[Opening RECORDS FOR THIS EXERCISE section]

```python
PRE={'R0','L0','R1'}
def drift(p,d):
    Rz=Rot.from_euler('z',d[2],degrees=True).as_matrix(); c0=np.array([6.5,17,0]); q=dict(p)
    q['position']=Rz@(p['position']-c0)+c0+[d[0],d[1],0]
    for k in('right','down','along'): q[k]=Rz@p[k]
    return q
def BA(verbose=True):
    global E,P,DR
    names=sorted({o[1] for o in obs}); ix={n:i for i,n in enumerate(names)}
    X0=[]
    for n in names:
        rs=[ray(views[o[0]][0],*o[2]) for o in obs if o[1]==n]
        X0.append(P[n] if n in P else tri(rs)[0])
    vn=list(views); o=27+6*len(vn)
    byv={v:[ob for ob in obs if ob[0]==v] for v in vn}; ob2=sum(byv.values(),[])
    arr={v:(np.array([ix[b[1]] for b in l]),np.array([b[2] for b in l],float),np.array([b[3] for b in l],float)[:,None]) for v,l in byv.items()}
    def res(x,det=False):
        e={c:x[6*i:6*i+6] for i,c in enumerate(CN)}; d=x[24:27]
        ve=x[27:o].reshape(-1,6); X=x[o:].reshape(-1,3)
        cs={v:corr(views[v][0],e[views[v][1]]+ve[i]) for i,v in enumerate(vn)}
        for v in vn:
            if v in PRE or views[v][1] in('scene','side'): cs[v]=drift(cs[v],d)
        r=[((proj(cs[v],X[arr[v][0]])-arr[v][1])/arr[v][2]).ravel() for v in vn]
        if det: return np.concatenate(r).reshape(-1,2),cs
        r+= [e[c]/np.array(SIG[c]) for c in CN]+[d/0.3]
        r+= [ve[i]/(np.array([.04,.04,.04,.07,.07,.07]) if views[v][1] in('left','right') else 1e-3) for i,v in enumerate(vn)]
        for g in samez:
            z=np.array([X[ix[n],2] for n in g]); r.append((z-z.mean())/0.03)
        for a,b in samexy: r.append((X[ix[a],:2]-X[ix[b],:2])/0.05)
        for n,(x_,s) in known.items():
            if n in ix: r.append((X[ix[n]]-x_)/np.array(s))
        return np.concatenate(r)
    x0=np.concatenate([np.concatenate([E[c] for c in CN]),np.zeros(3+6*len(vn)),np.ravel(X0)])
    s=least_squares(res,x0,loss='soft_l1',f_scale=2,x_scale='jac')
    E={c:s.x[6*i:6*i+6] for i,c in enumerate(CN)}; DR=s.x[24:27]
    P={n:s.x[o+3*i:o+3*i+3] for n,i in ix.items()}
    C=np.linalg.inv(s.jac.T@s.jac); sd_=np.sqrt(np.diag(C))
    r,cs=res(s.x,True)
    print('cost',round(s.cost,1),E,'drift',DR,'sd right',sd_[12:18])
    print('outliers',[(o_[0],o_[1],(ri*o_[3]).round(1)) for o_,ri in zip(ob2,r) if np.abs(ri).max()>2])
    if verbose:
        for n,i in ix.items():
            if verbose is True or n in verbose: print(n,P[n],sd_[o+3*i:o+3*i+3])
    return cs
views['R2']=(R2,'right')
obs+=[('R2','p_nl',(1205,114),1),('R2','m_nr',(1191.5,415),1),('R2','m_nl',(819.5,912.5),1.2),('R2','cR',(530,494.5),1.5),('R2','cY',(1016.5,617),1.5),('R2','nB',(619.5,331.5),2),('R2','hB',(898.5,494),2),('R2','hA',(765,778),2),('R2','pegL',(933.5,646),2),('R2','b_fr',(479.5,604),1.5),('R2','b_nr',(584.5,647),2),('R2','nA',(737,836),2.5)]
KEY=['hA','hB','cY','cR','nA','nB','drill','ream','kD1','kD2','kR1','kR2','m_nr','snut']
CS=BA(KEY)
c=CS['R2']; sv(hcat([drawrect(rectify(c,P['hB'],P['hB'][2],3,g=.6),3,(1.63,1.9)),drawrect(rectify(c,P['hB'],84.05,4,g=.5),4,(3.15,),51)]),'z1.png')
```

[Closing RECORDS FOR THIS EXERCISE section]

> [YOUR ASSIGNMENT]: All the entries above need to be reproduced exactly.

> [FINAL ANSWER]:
```python
PRE={'R0','L0','R1'}
def drift(p,d):
    Rz=Rot.from_euler('z',d[2],degrees=True).as_matrix(); c0=np.array([6.5,17,0]); q=dict(p)
    q['position']=Rz@(p['position']-c0)+c0+[d[0],d[1],0]
    for k in('right','down','along'): q[k]=Rz@p[k]
    return q
def BA(verbose=True):
    global E,P,DR
    names=sorted({o[1] for o in obs}); ix={n:i for i,n in enumerate(names)}
    X0=[]
    for n in names:
        rs=[ray(views[o[0]][0],*o[2]) for o in obs if o[1]==n]
        X0.append(P[n] if n in P else tri(rs)[0])
    vn=list(views); o=27+6*len(vn)
    byv={v:[ob for ob in obs if ob[0]==v] for v in vn}; ob2=sum(byv.values(),[])
    arr={v:(np.array([ix[b[1]] for b in l]),np.array([b[2] for b in l],float),np.array([b[3] for b in l],float)[:,None]) for v,l in byv.items()}
    def res(x,det=False):
        e={c:x[6*i:6*i+6] for i,c in enumerate(CN)}; d=x[24:27]
        ve=x[27:o].reshape(-1,6); X=x[o:].reshape(-1,3)
        cs={v:corr(views[v][0],e[views[v][1]]+ve[i]) for i,v in enumerate(vn)}
        for v in vn:
            if v in PRE or views[v][1] in('scene','side'): cs[v]=drift(cs[v],d)
        r=[((proj(cs[v],X[arr[v][0]])-arr[v][1])/arr[v][2]).ravel() for v in vn]
        if det: return np.concatenate(r).reshape(-1,2),cs
        r+= [e[c]/np.array(SIG[c]) for c in CN]+[d/0.3]
        r+= [ve[i]/(np.array([.04,.04,.04,.07,.07,.07]) if views[v][1] in('left','right') else 1e-3) for i,v in enumerate(vn)]
        for g in samez:
            z=np.array([X[ix[n],2] for n in g]); r.append((z-z.mean())/0.03)
        for a,b in samexy: r.append((X[ix[a],:2]-X[ix[b],:2])/0.05)
        for n,(x_,s) in known.items():
            if n in ix: r.append((X[ix[n]]-x_)/np.array(s))
        return np.concatenate(r)
    x0=np.concatenate([np.concatenate([E[c] for c in CN]),np.zeros(3+6*len(vn)),np.ravel(X0)])
    s=least_squares(res,x0,loss='soft_l1',f_scale=2,x_scale='jac')
    E={c:s.x[6*i:6*i+6] for i,c in enumerate(CN)}; DR=s.x[24:27]
    P={n:s.x[o+3*i:o+3*i+3] for n,i in ix.items()}
    C=np.linalg.inv(s.jac.T@s.jac); sd_=np.sqrt(np.diag(C))
    r,cs=res(s.x,True)
    print('cost',round(s.cost,1),E,'drift',DR,'sd right',sd_[12:18])
    print('outliers',[(o_[0],o_[1],(ri*o_[3]).round(1)) for o_,ri in zip(ob2,r) if np.abs(ri).max()>2])
    if verbose:
        for n,i in ix.items():
            if verbose is True or n in verbose: print(n,P[n],sd_[o+3*i:o+3*i+3])
    return cs
views['R2']=(R2,'right')
obs+=[('R2','p_nl',(1205,114),1),('R2','m_nr',(1191.5,415),1),('R2','m_nl',(819.5,912.5),1.2),('R2','cR',(530,494.5),1.5),('R2','cY',(1016.5,617),1.5),('R2','nB',(619.5,331.5),2),('R2','hB',(898.5,494),2),('R2','hA',(765,778),2),('R2','pegL',(933.5,646),2),('R2','b_fr',(479.5,604),1.5),('R2','b_nr',(584.5,647),2),('R2','nA',(737,836),2.5)]
KEY=['hA','hB','cY','cR','nA','nB','drill','ream','kD1','kD2','kR1','kR2','m_nr','snut']
CS=BA(KEY)
c=CS['R2']; sv(hcat([drawrect(rectify(c,P['hB'],P['hB'][2],3,g=.6),3,(1.63,1.9)),drawrect(rectify(c,P['hB'],84.05,4,g=.5),4,(3.15,),51)]),'z1.png')
```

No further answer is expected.